As far as we know, this was the first study in the literature that investigated both the risk factors and the subsequent out comes of hemodynamically significant patent ductus arteriosus reopening in premature infants. Nevertheless, the number of our hemodynamically significant patent ductus arteriosus cases were more much that those of the previous studies on the same feild, and our study was among the few studies that researched the relationship between residual luminal flow and reopening of hemodynamically significant patent ductus arteriosus. These facts strengthen our study and make it more valuable.

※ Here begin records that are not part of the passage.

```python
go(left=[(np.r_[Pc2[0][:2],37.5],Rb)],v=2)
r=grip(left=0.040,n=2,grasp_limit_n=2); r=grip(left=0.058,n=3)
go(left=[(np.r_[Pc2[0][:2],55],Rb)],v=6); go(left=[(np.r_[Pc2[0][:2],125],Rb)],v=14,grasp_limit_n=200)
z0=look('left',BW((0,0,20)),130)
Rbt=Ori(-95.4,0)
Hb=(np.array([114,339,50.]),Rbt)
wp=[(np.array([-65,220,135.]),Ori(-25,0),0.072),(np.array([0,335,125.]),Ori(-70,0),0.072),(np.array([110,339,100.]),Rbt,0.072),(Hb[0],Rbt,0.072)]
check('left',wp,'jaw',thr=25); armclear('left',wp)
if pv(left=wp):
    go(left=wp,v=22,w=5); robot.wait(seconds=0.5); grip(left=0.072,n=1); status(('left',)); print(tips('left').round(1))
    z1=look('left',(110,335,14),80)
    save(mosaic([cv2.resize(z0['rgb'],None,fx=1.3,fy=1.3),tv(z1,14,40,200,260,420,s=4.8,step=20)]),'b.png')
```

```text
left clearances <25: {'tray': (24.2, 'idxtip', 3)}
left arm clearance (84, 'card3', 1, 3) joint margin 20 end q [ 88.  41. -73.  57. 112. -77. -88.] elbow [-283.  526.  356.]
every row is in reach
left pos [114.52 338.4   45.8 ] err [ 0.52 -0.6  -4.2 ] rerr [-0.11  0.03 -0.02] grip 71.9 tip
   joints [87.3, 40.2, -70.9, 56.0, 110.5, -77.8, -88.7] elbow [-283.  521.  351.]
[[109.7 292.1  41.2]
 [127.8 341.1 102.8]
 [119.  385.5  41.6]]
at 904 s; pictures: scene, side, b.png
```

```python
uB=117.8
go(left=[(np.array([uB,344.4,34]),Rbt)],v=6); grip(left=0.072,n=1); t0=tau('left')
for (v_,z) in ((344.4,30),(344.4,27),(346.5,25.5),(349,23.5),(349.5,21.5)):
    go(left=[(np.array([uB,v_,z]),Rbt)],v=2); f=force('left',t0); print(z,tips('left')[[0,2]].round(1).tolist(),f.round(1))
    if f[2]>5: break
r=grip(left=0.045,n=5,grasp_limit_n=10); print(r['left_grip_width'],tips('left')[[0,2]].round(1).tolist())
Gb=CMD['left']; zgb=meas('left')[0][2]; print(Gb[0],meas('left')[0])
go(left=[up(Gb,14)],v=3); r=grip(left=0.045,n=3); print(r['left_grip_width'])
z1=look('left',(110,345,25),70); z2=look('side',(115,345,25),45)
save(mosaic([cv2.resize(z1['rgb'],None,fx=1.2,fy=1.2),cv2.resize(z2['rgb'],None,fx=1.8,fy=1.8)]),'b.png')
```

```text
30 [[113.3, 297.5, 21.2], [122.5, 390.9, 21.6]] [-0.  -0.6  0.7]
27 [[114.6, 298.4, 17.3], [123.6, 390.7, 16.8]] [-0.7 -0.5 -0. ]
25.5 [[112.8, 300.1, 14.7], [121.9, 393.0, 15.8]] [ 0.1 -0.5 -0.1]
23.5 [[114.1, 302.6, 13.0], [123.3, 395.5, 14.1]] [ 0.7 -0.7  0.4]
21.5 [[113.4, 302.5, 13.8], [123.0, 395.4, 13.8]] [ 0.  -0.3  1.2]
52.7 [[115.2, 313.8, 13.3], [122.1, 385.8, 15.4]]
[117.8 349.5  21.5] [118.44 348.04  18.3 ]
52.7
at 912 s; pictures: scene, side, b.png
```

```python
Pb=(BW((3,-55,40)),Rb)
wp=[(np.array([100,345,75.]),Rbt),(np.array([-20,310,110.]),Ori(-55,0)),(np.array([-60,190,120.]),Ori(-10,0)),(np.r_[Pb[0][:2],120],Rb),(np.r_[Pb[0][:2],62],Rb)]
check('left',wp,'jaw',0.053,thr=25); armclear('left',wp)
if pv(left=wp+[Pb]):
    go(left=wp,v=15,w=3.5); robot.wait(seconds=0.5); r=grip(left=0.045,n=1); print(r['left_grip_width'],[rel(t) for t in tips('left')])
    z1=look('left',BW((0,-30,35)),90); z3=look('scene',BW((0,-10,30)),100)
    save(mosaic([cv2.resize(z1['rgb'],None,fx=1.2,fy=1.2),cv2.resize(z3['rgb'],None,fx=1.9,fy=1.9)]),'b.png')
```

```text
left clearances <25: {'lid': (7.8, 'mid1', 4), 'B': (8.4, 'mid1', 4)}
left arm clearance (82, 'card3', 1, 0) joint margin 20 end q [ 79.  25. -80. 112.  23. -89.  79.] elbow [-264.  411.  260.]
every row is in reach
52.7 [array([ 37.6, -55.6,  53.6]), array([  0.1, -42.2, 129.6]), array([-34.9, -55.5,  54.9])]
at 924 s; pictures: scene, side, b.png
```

Early screening and treatment for hemodynamically significant patent ductus arteriosus are effective preventive strategies in preterm infants to cope with undesirable medical issues and outcomes. The investigation of these long term outcomes will be important directions and guides for future researches.
Limitations of the study
Data of our retrospective study depended upon data collected from hospital records. We could not identify patients who had their PDA re-open but remain asymptomatic because these patients were not rescanned as they did not any suggestive symptoms.
Conclusion
Reopening of PDA in preterm infants is influenced by the presence of late neonatal sepsis and increased directly in those who need multiple courses of drug treatment. Reopened group had a higher rate of developing NEC, BPD and ROP than closed group. Early approch to hsPDA and assesment of risk factors may play an important role in preventing subsequent consequences in preterm infants.
Funding sources
None.
Conflict of interest
Authors have no conflicts of interest to disclose.